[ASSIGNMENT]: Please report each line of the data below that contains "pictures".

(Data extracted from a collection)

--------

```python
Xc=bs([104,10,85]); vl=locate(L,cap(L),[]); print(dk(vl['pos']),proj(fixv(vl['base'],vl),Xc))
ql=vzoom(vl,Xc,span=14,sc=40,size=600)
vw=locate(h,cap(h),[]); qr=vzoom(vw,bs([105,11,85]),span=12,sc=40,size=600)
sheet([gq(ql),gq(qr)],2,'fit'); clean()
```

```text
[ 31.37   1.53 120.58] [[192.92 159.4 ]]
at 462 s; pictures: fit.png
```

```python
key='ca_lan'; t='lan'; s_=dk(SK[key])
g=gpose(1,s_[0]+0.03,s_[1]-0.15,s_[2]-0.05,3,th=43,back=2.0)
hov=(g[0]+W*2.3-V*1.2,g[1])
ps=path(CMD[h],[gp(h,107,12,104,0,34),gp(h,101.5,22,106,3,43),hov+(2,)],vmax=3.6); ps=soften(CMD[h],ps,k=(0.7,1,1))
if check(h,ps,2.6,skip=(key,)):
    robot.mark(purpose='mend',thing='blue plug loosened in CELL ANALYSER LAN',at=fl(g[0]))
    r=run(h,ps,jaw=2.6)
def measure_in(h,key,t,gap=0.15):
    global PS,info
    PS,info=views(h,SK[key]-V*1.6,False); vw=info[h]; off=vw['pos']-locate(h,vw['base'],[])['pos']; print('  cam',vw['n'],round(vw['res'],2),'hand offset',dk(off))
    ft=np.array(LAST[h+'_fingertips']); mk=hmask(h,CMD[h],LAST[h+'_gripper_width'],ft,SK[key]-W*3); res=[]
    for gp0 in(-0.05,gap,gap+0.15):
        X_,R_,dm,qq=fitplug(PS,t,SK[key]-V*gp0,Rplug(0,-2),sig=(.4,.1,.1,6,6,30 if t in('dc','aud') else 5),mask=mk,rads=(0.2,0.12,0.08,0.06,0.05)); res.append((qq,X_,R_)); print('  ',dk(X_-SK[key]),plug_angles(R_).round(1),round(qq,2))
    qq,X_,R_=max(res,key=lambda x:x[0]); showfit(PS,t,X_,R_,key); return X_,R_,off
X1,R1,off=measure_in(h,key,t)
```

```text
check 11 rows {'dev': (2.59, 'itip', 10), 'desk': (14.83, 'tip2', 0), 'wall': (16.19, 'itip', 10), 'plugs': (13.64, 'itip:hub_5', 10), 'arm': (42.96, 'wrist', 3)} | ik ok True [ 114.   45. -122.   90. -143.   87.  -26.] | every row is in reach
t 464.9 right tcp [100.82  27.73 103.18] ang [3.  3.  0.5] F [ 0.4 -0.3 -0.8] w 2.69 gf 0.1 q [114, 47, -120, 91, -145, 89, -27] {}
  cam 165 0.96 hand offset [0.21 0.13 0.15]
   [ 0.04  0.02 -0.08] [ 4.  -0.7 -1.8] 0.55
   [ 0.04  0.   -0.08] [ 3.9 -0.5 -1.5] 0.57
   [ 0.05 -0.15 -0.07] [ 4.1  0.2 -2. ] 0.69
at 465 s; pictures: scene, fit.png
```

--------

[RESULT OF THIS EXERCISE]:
at 462 s; pictures: fit.png
at 465 s; pictures: scene, fit.png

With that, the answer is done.